Mit Zahlungsbefehl Nr. aaa des Betreibungsamts R._____ vom tt.mm.2023 betrieb die Klägerin den Beklagten für die Beträge von Fr. 350.00 nebst Zins zu 5 % seit dem 11. Juni 2021 (1), Fr. 350.00 nebst Zins zu 5 % seit dem 31. Dezember 2021 (2), Fr. 350.00 (3) und Fr. 264.00 (4) sowie die Zahlungsbefehlskosten von Fr. 73.30. Als Forderungsurkunde bzw. Forderungsgrund wurde im Zahlungsbefehl angegeben:
"1 Verfügung Kurtaxen vom 12.04.2021 für Objekt-Nr. bbb
2 Verfügung Kurtaxen vom 01.11.2021 für Objekt-Nr. bbb
3 Verfügung Kurtaxen vom 10.02.2023 für Objekt-Nr. bbb
4 Verzugsschaden gemäss Art. 103/106 OR"
Der Beklagte erhob Rechtsvorschlag.
2.
2.1. Mit Rechtsöffnungsgesuch vom 5. Februar 2024 ersuchte die Klägerin das Bezirksgericht Brugg, Präsidium des Zivilgerichts, um Erteilung der definitiven Rechtsöffnung für die Beträge von Fr. 350.00 nebst Zins zu 5 % seit dem 12. Juni 2021, Fr. 350.00 nebst Zins zu 5 % seit dem 1. Januar 2022 und Fr. 350.00 nebst Zins zu 5 % seit dem 12. April 2023, unter Kostenund Entschädigungsfolgen zulasten des Beklagten.
2.2. Mit Stellungnahme vom 24. Februar 2024 stellte der Beklagte folgende Anträge:
" 1.) Das Rechtsbegehren der gesuchstellenden Partei sei abzuweisen.
2.) Die Verfügungen Kurtaxe vom 12.04.2021, 01.11.2021 und 10.02.2023 sowie gleichlautende Künftige der Gemeinde Q._____ für Objekt-Nr. bbb, sind aufgrund fehlender Gesetzesgrundlage, etc., willkürlich und seien deshalb aufzuheben, bzw. für nichtig zu erklären.

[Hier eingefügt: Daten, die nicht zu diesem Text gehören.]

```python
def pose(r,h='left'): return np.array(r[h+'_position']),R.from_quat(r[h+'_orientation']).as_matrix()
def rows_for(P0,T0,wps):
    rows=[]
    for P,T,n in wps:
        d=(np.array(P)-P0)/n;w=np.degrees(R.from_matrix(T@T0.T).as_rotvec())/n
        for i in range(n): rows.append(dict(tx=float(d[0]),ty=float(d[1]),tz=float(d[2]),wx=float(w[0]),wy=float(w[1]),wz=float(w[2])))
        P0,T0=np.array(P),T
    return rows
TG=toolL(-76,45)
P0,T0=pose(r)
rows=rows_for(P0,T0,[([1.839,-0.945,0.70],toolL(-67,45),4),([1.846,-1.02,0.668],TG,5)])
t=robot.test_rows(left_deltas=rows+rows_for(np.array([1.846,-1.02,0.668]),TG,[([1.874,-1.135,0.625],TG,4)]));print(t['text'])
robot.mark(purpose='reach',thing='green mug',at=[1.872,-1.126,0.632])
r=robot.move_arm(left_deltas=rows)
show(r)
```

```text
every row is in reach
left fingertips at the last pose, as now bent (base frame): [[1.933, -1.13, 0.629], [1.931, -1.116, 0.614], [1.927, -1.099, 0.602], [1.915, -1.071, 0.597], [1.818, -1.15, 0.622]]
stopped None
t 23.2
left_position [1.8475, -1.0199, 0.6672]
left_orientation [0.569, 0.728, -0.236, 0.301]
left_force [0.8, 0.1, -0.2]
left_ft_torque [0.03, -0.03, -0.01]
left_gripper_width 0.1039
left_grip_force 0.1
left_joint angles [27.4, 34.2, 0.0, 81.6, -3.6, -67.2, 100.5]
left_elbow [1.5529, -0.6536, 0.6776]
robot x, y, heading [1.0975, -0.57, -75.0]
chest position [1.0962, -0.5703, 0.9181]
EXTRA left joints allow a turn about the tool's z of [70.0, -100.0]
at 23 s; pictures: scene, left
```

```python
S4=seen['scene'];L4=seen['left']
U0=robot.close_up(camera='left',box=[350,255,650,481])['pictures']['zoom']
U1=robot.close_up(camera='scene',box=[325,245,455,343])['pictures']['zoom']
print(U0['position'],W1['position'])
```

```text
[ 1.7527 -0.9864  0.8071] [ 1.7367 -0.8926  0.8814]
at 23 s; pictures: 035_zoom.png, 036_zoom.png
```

3.) Sämtliche daraus entstandene, mir auferlegten Folgekosten, Forderungen, etc., sind bestritten und seien abzuweisen.
4.) Es sei zu prüfen, ob die Firma B._____ AG, […] (C._____, D._____ und E._____), und/oder ggf. deren Vertretung Laura Rubeli, […], mit der unbegründeten Geltendmachung eines nicht erwiesenen Verzugsschadens gemäss Art. 103/ 106 OR, den Straftatbestand Betrug, etc., erfüllt.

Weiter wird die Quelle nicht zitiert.